Я надеялась, по крайней мере, что первая неудача охладит нежное чувство его ко мне и мы лишимся удовольствия видеть его в скором времени в Скорлупском; но поэт думал иначе, и – о несчастье! – едва мы вышли из-за стола, как знакомая коляска подъехала с ужасным звоном к крыльцу, а за нею еще экипаж и еще – значило, вся семья. Как водится, сначала крик, потом шумный и всеобщий говор, поцелуи, нежности и обед со всеми суетами, со всеми беспорядками и неудачами… Нет, друг мой, и деревенская жизнь имеет премного неприятного; одного подобного соседства слишком достаточно, чтоб бежать, не оглядываясь, не только обратно в столицу, но и на край света. Не знаю, предубеждение ли, последняя ли глупость Купера и его матушки, но в этот раз и сам поэт и Антонина показались мне еще приторнее, еще несноснее; я дала себе слово ни мало не женироваться с ними, хотя бы от того последовал совершенный разрыв.

– А я к вам с просьбою, mon cousin,[40] – сказала Агафоклея Анастасьевна, обращаясь к папa, – племянник мой, прибывший издалека, просит у вас позволения поохотиться некоторое время на ваших дачах. Он премилый человек, друг моему Куперу, был военный, да оставил службу по домашним обстоятельствам и поселился в деревне; у него душ двести, – прибавила Агафоклея Анастасьевна, бросив на меня косвенный взгляд.

Отец, разумеется, отвечал, что очень рад; а я не выдержала и, с намерением побесить гостей, заметила папa, что право охотиться в лесах наших предоставлено Старославскому и что разрешить другим может один он… Нужно было видеть, какой эффект произвели слова мои, не только на старуху, не только на Купера и Антонину, но на самых меньших членов семейства.

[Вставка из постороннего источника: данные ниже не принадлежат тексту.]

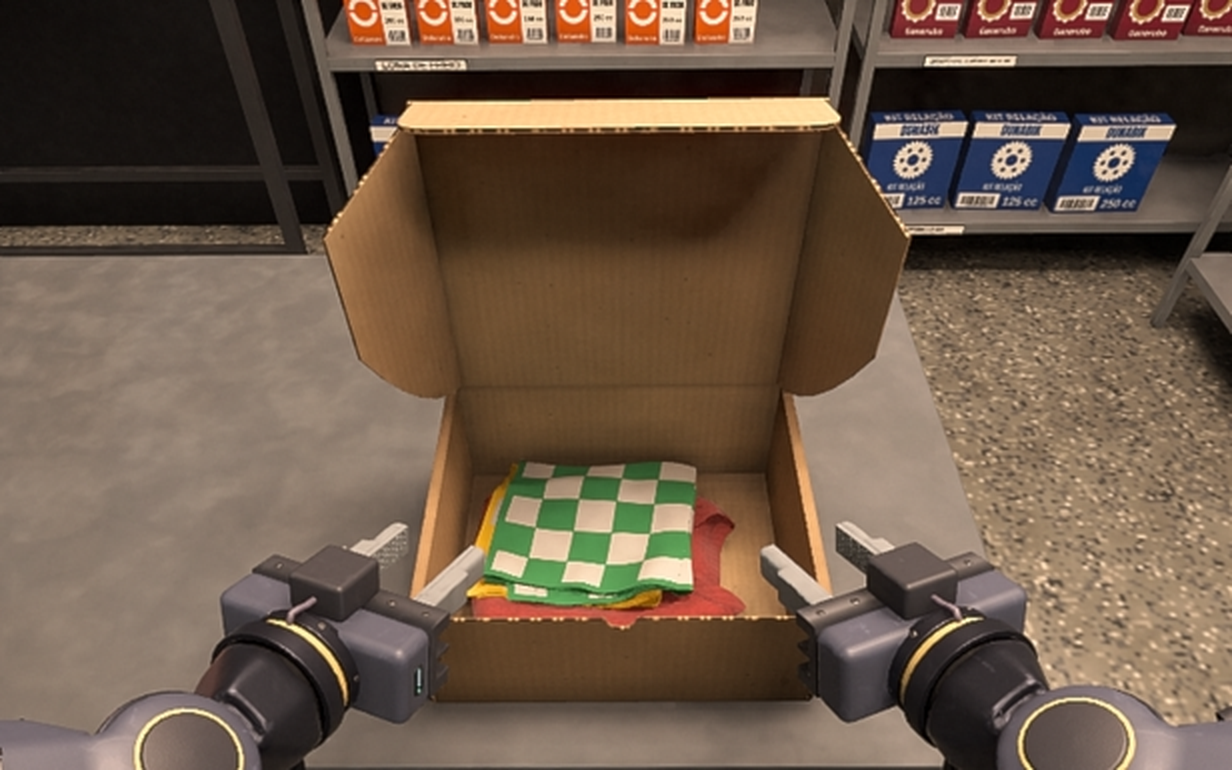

– Mais qu'est се que c'est vraiment que се Staroslavsky?[41] – шипела одна.

– Mais c'est un trouble-fкte que cet homme![42] – кривляясь, говорила другая.

Купер в это время кусал губы и лукаво переглядывался с Антониною, которая рвала на себе косынку, бледнея от злости. Отец, погрозив мне украдкой пальцем, успокоил общество, уверив, что Старославский, без всякого сомнения, почтет за удовольствие быть в числе прочих охотников и даже предложит свои дачи…

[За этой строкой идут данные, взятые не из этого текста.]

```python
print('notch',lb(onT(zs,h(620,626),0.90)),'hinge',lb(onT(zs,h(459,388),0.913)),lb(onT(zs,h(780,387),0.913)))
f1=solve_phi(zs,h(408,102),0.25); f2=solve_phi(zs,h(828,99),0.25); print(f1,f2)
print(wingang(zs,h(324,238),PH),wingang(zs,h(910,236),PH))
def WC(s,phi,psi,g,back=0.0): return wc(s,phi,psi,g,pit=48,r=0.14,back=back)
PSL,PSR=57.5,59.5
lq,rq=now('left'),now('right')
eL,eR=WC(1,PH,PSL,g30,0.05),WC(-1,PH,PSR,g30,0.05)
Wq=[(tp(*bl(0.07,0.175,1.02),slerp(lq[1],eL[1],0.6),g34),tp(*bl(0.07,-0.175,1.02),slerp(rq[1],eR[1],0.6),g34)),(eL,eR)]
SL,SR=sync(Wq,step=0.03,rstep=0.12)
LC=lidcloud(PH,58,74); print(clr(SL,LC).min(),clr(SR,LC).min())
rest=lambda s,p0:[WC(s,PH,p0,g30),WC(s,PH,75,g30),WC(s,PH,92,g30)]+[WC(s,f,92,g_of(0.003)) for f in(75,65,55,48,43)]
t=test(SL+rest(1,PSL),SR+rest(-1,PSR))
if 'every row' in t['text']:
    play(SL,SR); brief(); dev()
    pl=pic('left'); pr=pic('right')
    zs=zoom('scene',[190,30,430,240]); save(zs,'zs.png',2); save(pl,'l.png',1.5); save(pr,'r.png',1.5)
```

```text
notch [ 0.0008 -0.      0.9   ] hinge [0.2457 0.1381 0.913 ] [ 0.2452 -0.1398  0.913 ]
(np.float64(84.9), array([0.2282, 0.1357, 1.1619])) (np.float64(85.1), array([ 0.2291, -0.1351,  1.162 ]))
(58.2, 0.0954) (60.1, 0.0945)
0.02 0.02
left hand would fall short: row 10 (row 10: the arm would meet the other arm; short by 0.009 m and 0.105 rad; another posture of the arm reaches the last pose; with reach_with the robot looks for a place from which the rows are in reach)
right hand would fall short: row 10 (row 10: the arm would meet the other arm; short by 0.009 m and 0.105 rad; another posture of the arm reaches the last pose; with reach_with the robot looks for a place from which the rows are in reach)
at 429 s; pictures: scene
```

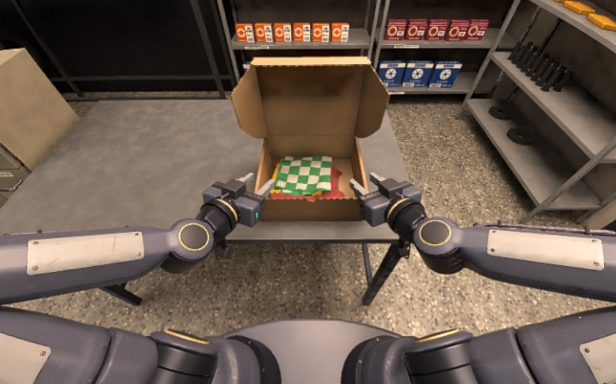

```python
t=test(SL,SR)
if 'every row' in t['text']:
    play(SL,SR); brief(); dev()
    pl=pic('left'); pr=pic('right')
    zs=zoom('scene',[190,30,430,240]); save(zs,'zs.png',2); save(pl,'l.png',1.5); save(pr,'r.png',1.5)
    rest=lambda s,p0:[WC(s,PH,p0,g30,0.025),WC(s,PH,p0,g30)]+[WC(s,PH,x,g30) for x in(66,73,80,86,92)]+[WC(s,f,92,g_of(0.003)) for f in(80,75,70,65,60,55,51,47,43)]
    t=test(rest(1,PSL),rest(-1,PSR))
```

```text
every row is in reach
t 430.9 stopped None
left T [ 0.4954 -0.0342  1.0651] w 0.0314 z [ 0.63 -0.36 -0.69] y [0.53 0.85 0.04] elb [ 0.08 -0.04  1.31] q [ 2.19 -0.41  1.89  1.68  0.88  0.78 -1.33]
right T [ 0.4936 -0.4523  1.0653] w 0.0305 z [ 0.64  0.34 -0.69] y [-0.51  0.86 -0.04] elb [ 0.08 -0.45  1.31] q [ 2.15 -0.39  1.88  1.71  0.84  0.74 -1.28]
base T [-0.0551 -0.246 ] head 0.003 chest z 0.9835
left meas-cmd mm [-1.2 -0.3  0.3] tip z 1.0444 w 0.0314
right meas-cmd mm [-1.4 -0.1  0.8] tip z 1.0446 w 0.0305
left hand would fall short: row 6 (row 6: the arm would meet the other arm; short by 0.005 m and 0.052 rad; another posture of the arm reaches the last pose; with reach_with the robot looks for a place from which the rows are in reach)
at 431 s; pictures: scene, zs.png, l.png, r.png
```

– И болота, – прибавила я, взглянув на поэта, лицо которого вспыхнуло.

– Но сын мой не стреляет, графиня! – перебила Агафоклея Анастасьевна язвительным тоном.

– Из ружья, хотите вы сказать, матушка; но из пистолета очень недурно, верьте, – воскликнул Купер.

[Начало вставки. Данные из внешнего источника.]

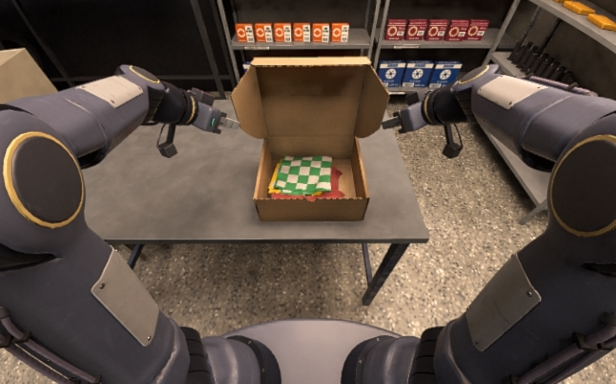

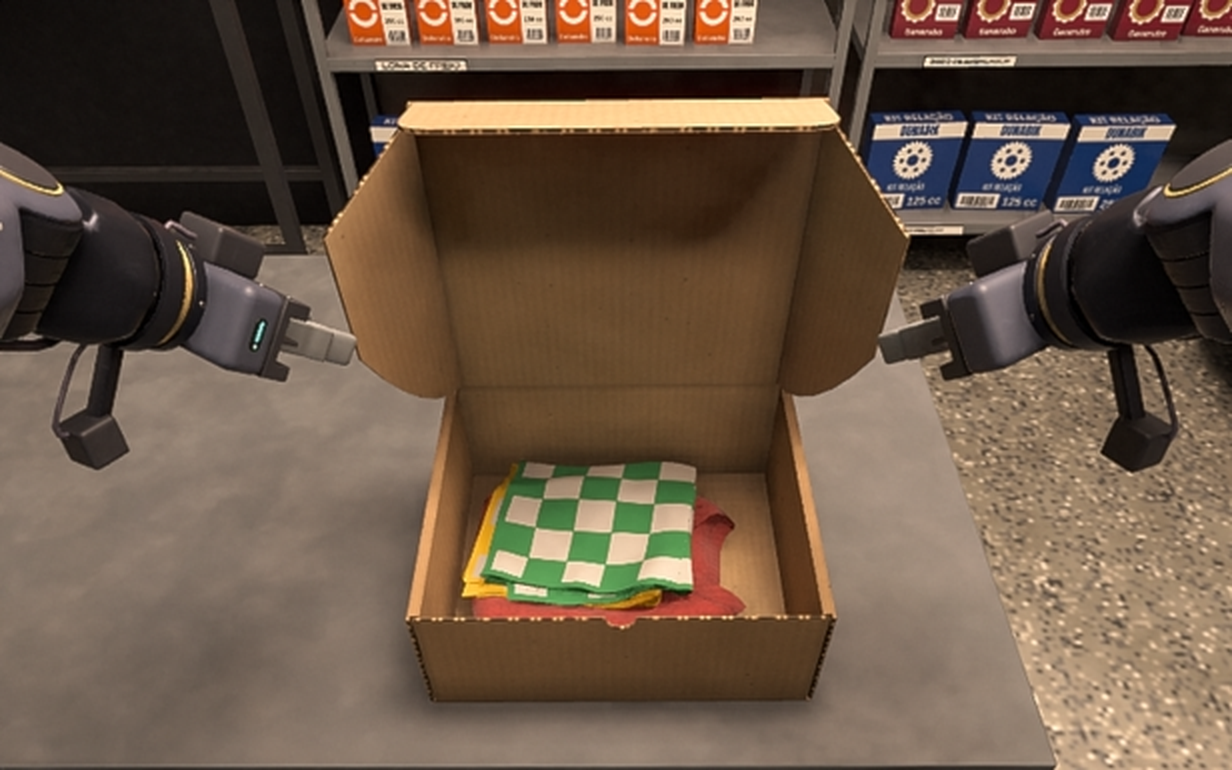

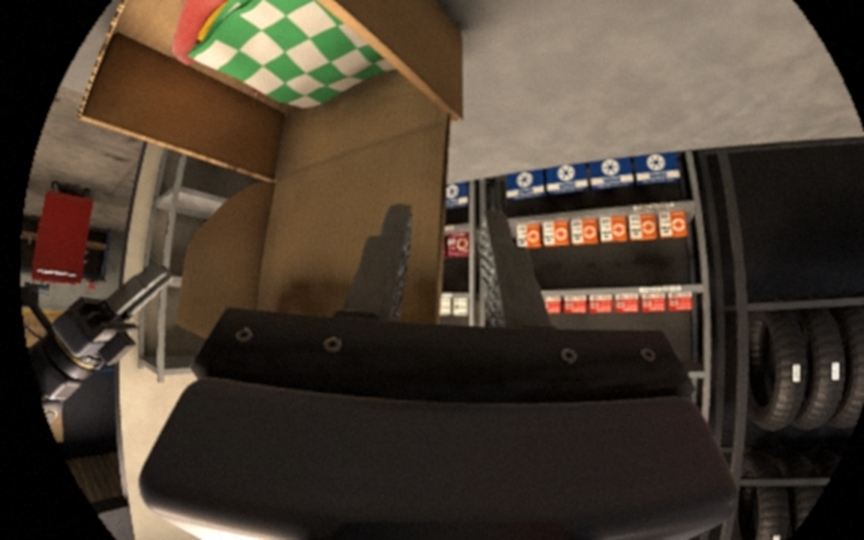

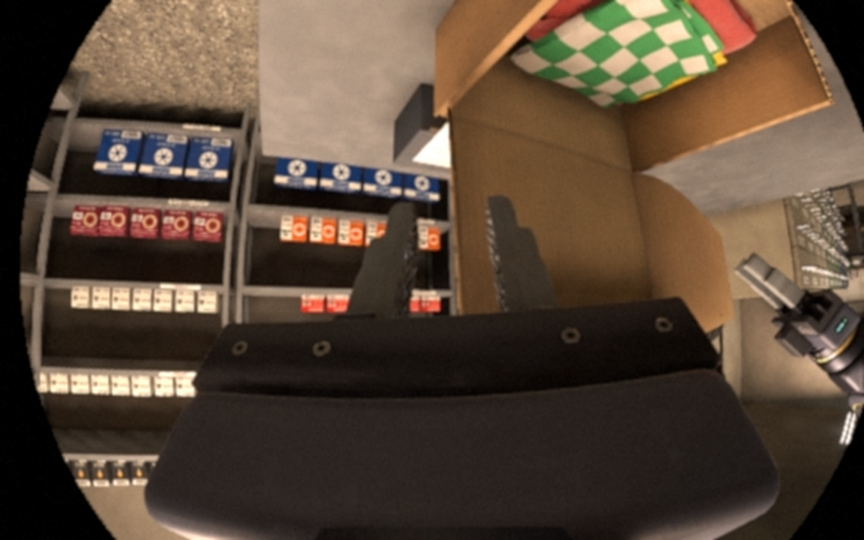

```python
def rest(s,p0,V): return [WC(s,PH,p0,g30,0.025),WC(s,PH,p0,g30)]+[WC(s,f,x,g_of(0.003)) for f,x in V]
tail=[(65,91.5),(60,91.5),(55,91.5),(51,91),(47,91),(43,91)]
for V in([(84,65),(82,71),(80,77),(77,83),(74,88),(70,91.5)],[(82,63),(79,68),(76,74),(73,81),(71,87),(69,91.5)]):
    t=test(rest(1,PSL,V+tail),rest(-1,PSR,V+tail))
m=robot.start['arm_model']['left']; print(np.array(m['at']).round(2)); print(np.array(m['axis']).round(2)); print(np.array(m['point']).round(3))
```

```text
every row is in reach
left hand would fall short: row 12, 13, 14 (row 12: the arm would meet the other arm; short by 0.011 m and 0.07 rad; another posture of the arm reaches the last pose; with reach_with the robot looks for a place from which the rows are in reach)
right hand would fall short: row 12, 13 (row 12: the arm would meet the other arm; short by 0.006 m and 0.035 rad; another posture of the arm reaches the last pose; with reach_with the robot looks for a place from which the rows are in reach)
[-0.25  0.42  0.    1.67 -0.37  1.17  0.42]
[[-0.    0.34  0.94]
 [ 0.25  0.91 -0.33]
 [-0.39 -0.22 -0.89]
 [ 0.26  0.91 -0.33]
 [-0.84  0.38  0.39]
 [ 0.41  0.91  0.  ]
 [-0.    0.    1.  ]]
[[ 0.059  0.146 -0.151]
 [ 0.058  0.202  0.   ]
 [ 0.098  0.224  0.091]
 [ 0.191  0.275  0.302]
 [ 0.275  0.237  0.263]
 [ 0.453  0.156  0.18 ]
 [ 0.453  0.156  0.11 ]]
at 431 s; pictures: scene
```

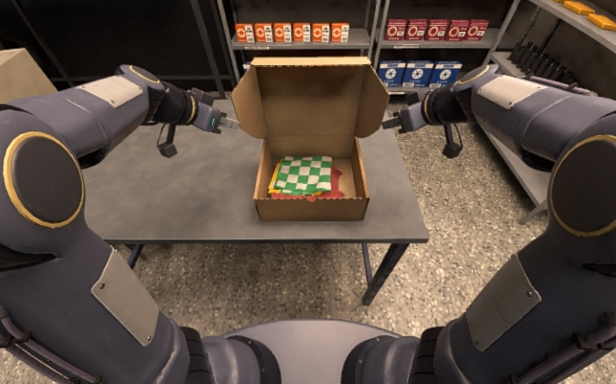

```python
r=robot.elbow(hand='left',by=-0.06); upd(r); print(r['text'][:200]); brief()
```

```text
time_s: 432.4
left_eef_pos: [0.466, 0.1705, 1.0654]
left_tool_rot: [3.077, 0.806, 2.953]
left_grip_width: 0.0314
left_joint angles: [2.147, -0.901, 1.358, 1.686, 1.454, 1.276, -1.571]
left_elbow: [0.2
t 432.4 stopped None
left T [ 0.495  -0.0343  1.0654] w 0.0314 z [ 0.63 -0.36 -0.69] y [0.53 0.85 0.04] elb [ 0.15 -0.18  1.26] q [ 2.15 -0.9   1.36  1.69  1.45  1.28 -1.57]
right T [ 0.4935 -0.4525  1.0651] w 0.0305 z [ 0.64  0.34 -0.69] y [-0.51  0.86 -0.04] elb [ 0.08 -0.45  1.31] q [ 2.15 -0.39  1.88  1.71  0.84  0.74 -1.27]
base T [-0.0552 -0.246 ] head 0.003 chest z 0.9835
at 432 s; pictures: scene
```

Не знаю, чем бы кончился разговор, начинавший принимать грозное для меня направление, но папa вмешался в него, и все надели спокойные маски; у всех, кроме, разумеется, меня с отцом, гнев вошел в глубину сердца.

Вечером, для избежания новой тоски, я предложила прогулку и с отвращением должна была принять руку Купера. Разговор вначале был общий: те же мадригалы, тот же цветистый язык – все то же, что было говорено в начале знакомства нашего; но общество мало-помалу отделилось от нас, и я не ошиблась, ожидая услышать наконец что-нибудь новенькое.

– Графиня, – сказал поэт торжественно (заметь, ma chиre, что в первый раз титул мой заменил нежное ma cousine[43]), – я предвидел все, и мне прискорбно было бы думать, что вы ошиблись, ежели не в сердце, то в уме моем…

Я взглянула на Купера и ждала продолжения речи: вступление обещало много забавного, и продолжение не замедлило.

– Есть симпатии, графиня, которых исход дает эстетическим свойствам души человека иное убеждение, иное направление, – продолжал, воспламеняясь, поэт, – и нередко на самом повороте жизни человек превращается в злодея; но за что же, скажите? – Поэт перевел дыхание, а я вспомнила о болоте и начала кашлять, чтоб не расхохотаться.